The TCP provides reliable transmission of data in an IP environment. TCP corresponds to the transport layer of the OSI reference model. TCP provides services like full-duplex operation, stream data transfer, reliability, efficient flow control and Network adaptation.

TCP operates in full-duplex by sending and receiving data at the same time. In stream data transfer TCP groups bytes into segments and passes them to IP for delivery. TCP offers reliability by providing connection-oriented, end-to-end reliable packet delivery through an internetwork. It does this by sequencing bytes with a forwarding acknowledgment number that indicates to the destination the netxt byte the source expects to receive. Bytes not acknowledged within a specified time period are retransmitted.

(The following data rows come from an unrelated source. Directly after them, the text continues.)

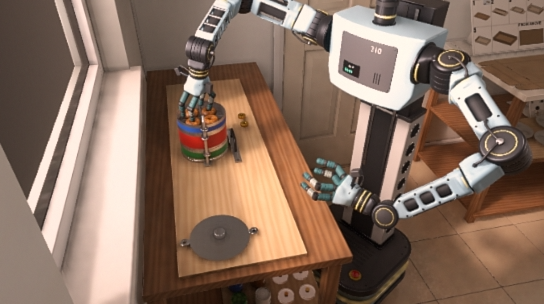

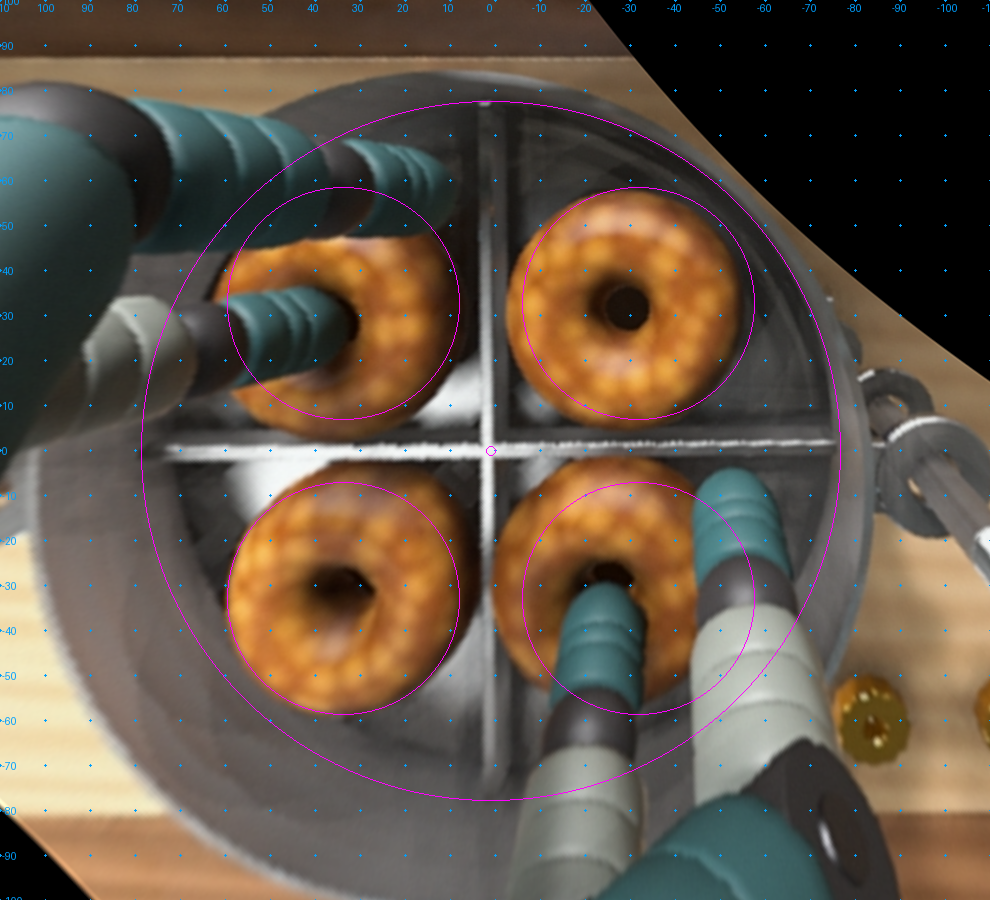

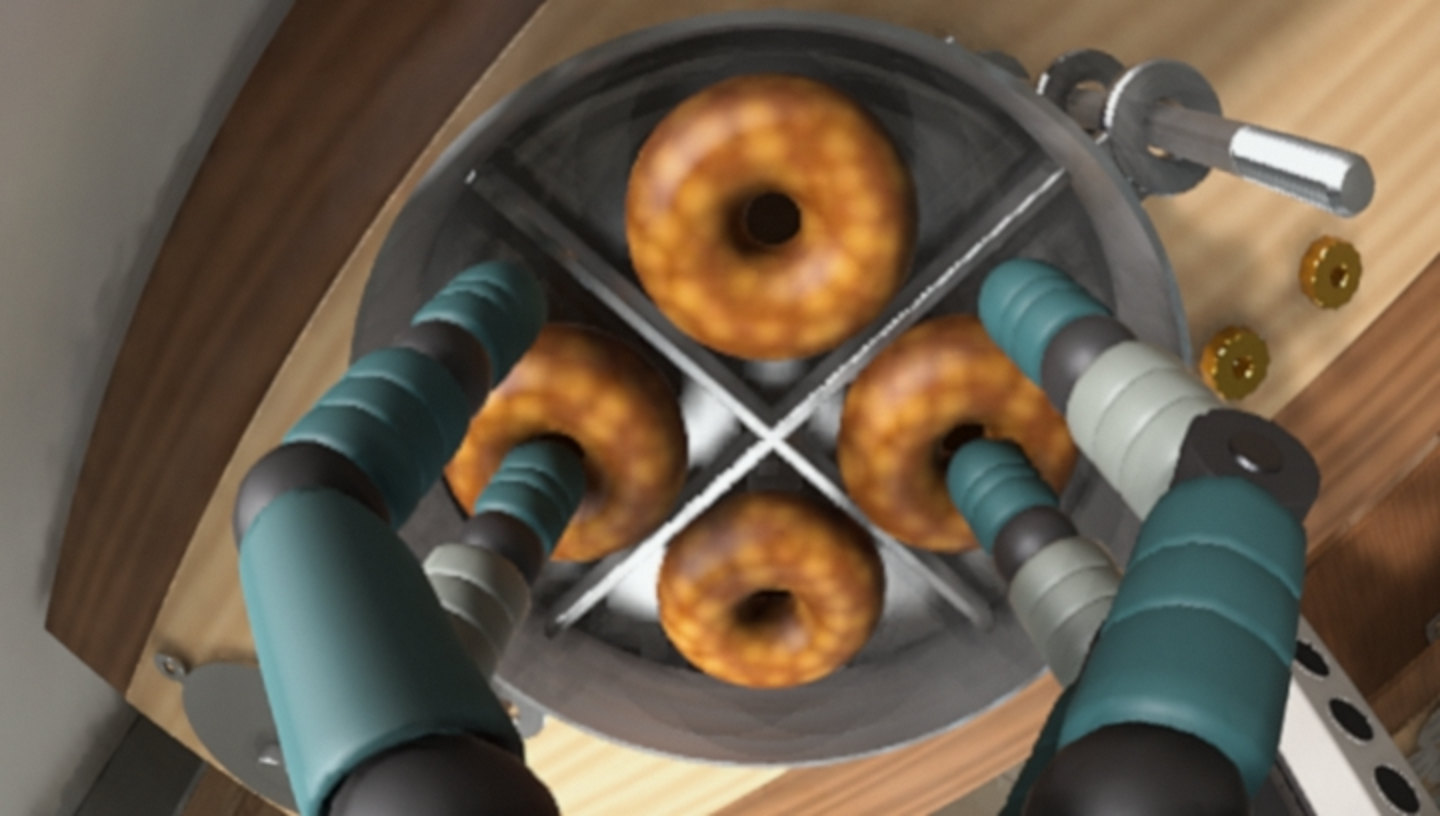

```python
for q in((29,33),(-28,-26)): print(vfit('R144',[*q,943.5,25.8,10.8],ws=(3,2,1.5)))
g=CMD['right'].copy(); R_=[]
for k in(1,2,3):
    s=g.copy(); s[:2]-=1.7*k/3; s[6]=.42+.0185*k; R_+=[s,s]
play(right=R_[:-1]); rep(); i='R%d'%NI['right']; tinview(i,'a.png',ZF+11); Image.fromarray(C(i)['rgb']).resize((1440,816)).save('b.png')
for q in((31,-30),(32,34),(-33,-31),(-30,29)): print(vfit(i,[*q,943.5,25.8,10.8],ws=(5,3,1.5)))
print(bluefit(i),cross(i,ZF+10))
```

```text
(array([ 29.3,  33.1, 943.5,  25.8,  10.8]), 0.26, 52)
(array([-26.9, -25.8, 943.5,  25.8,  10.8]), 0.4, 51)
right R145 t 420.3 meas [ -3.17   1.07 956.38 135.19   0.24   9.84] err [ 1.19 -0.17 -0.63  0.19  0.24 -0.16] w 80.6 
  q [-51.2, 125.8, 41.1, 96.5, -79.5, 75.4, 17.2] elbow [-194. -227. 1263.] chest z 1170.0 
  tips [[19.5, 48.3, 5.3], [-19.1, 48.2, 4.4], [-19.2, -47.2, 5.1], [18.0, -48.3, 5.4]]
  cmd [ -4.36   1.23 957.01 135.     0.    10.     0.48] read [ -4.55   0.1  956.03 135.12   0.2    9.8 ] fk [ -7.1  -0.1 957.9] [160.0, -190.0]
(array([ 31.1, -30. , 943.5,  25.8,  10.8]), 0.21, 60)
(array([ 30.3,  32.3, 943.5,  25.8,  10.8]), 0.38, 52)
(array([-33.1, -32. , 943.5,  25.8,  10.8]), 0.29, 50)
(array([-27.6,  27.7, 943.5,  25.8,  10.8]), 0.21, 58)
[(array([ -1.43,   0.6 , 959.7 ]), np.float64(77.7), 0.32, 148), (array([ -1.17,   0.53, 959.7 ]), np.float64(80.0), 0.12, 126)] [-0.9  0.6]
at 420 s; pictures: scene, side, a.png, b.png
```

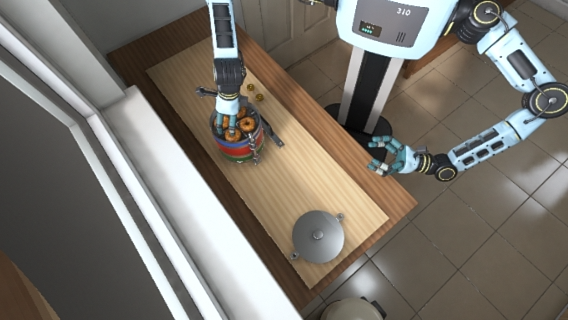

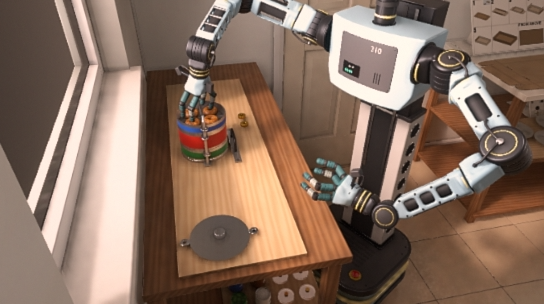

Transmission Control Protocol efficiently controls the flow, while acknowledging the source, the receiving TCP process indicates the highest sequence number it can receive without overflowing its internal buffers. TCP can adapt to network by dynamically studying the delay characteristics of a network and adjust its operation to maximize throughput without overloading the network.

TCP provides an inter process delivery system, so its needs to identify processes in the two "end systems" which it connects. Two processes can communicate by agreeing on the port numbers an abstract, that can be used for communication. Each segment contains port numbers for sending and receiving processes.

In order to set up a TCP connection, a process called server notifies the TCP software that it is waiting for connections "at" a certain port number. A process called client which is waiting for a request to be processed by the server requests the local TCP software to allocate an unused port number to connect the server and establish the connection. Once the connection is established, the two processes can communicate.